The 1912 Visitation details record that the church could seat 250 people. There were 244 children on the roll of the Church School and 240 on the Sunday School roll. There were 75 baptisms and 158 Confirmations over the past year.

St Jude’s was extended again in 1914. On 25 July 1914, only a matter of days before the outbreak of the First World War, the Duchess of Newcastle performed the sod-cutting ceremony to mark the commencement of building works. Through the addition of two new aisles, to the North and South, the seating capacity of the nave was to be increased to three-hundred and sixty people. The cornerstone for the new aisles was laid by the Duke of Portland on 5 June 1915 and the completed work was consecrated by the Bishop of Southwell, Edwyn Hoskins on 26 February 1916.

On 25 May 1922, a new Memorial Chapel, commemorating those who died in the First World War, was consecrated. Three years later a new choir vestry was added. In 1926 St Jude’s became a church in its own parish. The following year, Rev Ernest Arnold Dunn (previously Vicar of All Souls' parish church, Harlesden, London) was appointed Vicar of St Jude’s. During his tenure, St Jude’s was extended once more. 1928 saw the commencement of building work for a new extension, which would increase the seating capacity by a further one-hundred and fifty people. The original west wall of the church had to be demolished in order to facilitate the extension, which involved the removal of the foundation stone laid by William Windley. It was decided that the duty of relaying the foundation stone in the wall of the new porch, should be handed to William Windley's son, J W Windley, who performed the task on 15 July in front of a large congregation.

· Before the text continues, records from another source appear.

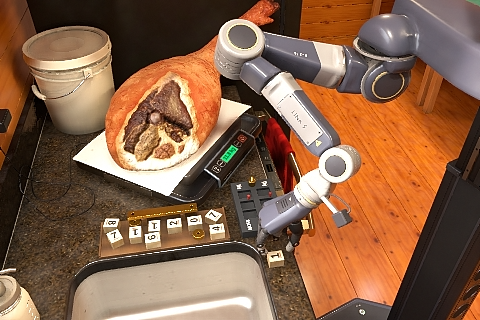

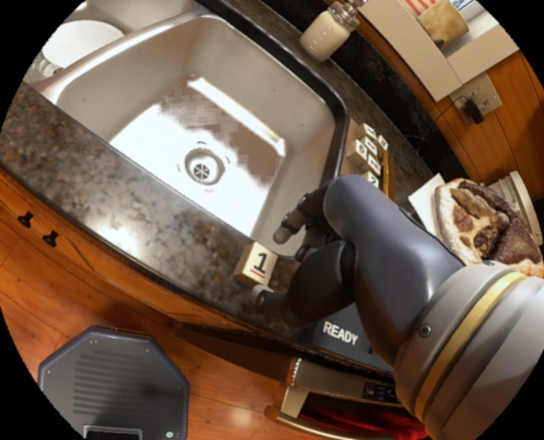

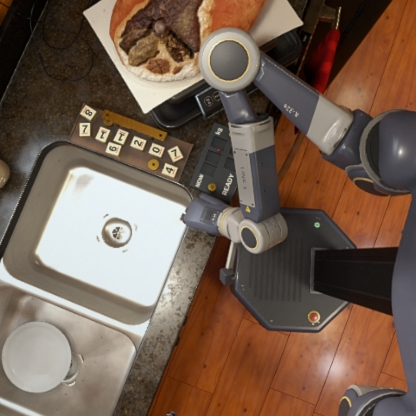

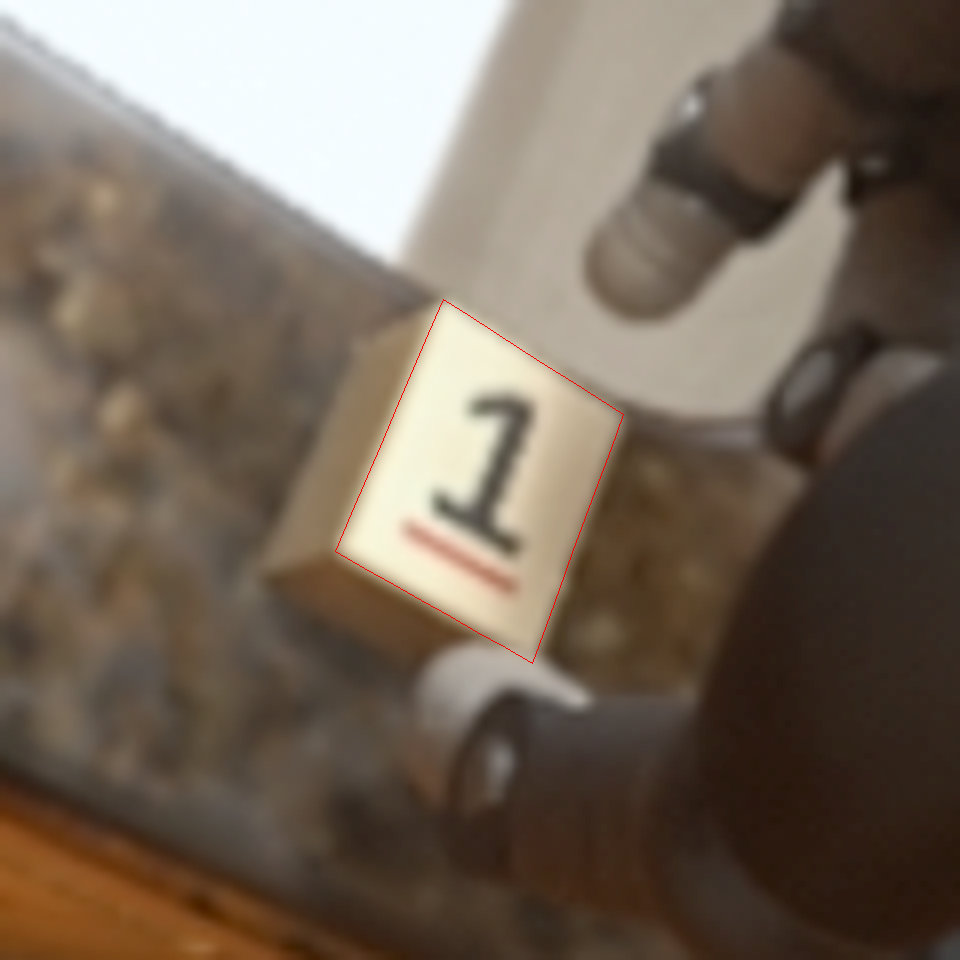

The Southwell Diocesan Magazine for 1935 reports that the parish boundaries of St Jude were extended that year to include an area bounded by Woodborough and Porchester Roads, including parts of: Whittingham Road, Robinson Road, Haywood Road, Sandford Road, Hilton Road, Kent Road, Moore Road and also Porchester Road.

The adjacent octagonal church hall was added by the Nottingham architects Eberlin & Partners in 1970. The hall was criticised by Elizabeth Williamson in her 1979 revision of Pevsner's Nottinghamshire as: ‘an incongrous neo-Georgian church hall [...] and not even in the right colour brick.’

In 2002, St Jude’s had a congregation of two-hundred and fifty people. The current Vicar of St Jude’s, Rev. John Allister, was appointed in July 2012.